Maddy avoided looking over at Roy, being what some might consider rude at not going to bed, but she wasn't making him stay up to watch her. She slowly looked over his collection. It was such a magnificent one and Maddy thought it said a lot about Roy, more than what her attic said about her. Her lips quirked at the comparison while she looked at a pair of rather nice opera glasses. Her room was filled with clothes and scattered with drawings, few of them decorating the walls, but at the end of the day, the attic wasn't hers. Not really. "I just know you like to give things away sometimes," she murmured, not unkindly. She liked that about Roy. That he liked to do nice things for people when he didn't have to.

"Yeah. But you gave that to me," he said. It made a difference in his head somewhere. He kept his voice low, so he didn't wake Marian, knowing she needed sleep probably as badly as he did. still though, he didn't rush Maddy either. He just kept his eyes on her, letting her look around at his things. "If you want something, you can have it." he told her after a few long moments.

"Really?" She looked over at him, not surprised, not entirely. Maybe just a little bit. Maddy looked back at his collection, finally walking over to the mass of blankets where Roy and Marian were and sat down on the floor next to him, leaning against the empty drawers and resting her arms on her knees. "You don't have to stay up on my account," she whispered, lowering her voice even more. "I don't know if I can sleep." Because she really didn't. Her mind was buzzing with everything they talked about. The house. Dodge. Having to do things about it... She wanted to sleep. She needed to sleep but she didn't think she'd be able to. That and she wasn't sure if Roy would be freaked out if she ended up cuddling him. Or if Marian would get mad if she woke up while they were asleep. Some sisters were like that.

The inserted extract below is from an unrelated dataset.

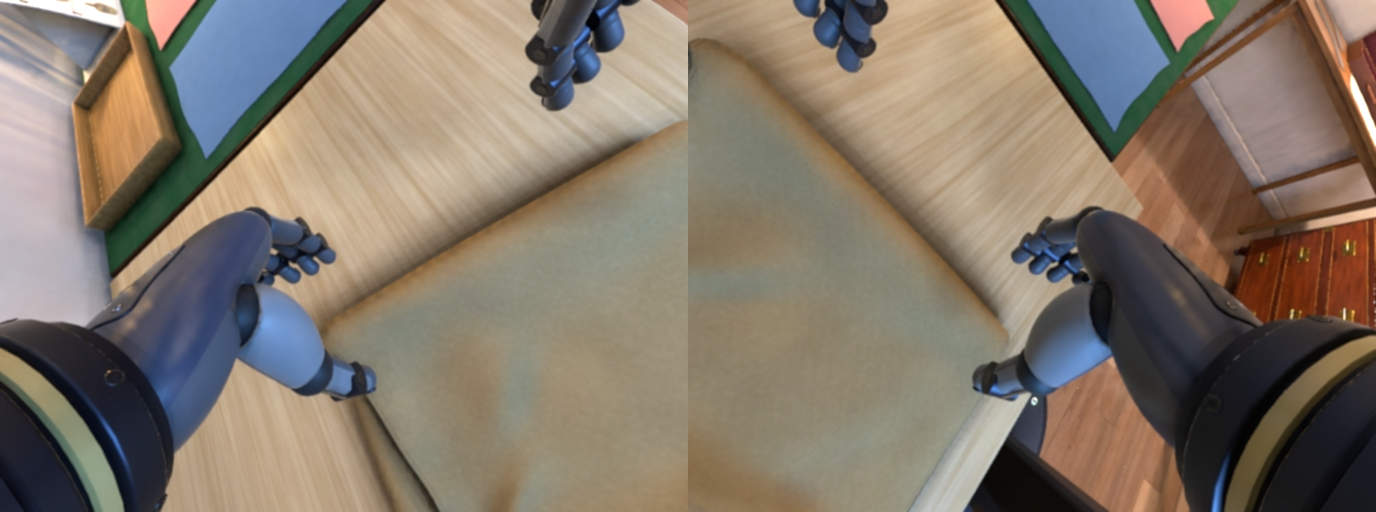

"I hear the first part to getting to sleep is laying down. and getting comfortable and all that." Roy told her, giving her a little bit of an amused half smile. "Bet you'll fall asleep if you do that." he said. Sitting up, he made a gesture to the blankets and all, giving her the open invitation. He grabbed the lantern and was going to put it out, but he wanted her situated first.

Maddy sighed a little, pretending to be inconvenienced but shrugged off her jacket and bunched it up, using it as a pillow and slid between the blankets next to Roy. "In our new house," she whispered conspiratorially. "We're going to have feather mattresses and goose down pillows."

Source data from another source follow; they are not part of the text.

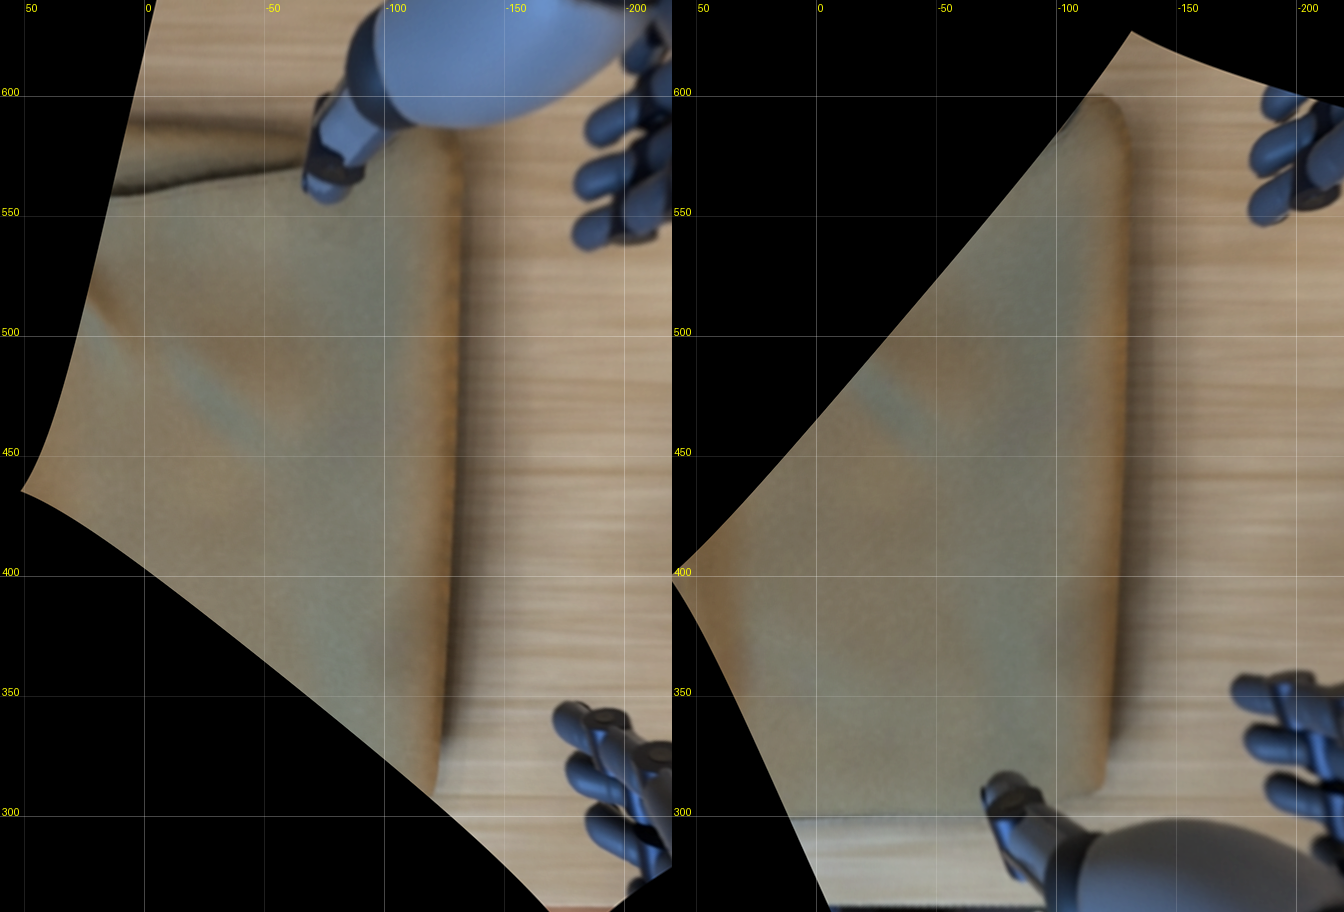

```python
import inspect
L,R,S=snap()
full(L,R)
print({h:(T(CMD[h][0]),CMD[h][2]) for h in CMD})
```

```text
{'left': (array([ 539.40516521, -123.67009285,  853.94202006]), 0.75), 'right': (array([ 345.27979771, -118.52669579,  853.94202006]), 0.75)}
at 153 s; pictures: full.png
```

Roy smirked. "Yeah?" he asked, reaching out to turn the lantern down then out. "Sounds nice." he said for the third time that night. Once upon a time, there were dreams. He guessed some people still had them. Maybe he did too, really. Maybe he was supposed to.

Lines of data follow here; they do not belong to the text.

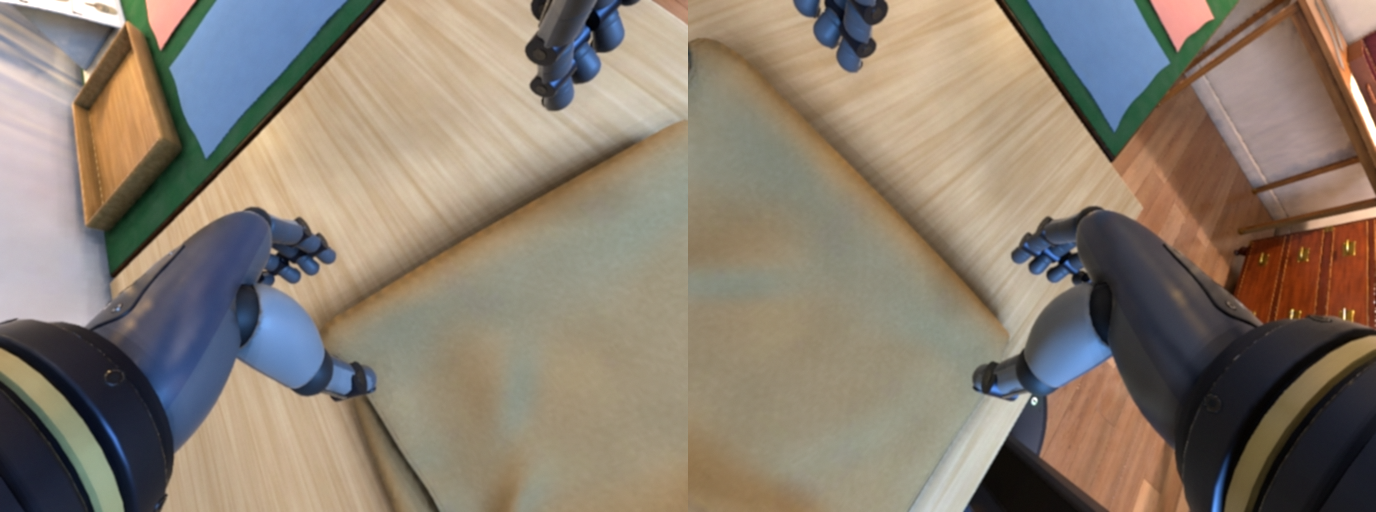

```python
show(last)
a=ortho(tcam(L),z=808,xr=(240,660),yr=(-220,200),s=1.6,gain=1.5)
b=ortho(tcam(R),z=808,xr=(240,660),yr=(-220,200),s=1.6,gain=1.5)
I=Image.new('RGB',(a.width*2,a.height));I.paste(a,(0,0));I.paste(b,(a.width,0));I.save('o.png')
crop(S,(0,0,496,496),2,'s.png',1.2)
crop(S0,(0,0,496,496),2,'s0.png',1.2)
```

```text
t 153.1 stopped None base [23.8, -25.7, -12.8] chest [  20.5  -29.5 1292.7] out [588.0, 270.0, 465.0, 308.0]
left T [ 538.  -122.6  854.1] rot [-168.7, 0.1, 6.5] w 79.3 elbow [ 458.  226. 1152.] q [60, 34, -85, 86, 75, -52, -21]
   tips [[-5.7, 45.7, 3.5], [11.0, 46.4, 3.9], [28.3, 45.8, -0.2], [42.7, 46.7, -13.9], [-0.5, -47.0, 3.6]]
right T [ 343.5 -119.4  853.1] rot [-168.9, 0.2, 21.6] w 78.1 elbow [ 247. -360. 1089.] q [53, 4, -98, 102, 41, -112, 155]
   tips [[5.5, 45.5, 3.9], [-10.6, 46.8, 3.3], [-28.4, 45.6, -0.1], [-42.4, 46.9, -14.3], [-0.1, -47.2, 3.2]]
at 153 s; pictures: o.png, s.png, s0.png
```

"Of course it sounds nice," she smiled back serenely. "I came up with the idea." The vault was dark, almost impossibly dark and Maddy felt a surge of fear for a moment until she got used to it. She felt Roy beside her and waited, trying to sense where his shoulder was before turning over onto her side and resting her head on his shoulder, her hand grabbing onto the front of his nightshirt like he was a teddy bear. A much bigger teddy bear. It was nice, not sleeping alone.

While he hadn't anticipated that she'd do that, he didn't stop her either. It was a strange place and all, so yeah. He was okay with her doing that. He just got comfortable, and let himself drift. Things would get figured out eventually, he figured. Til then, there wasn't anything he could do and he still needed his rest to beat the illness, and deal with the rest of his days. But maybe he'd have better dreams now.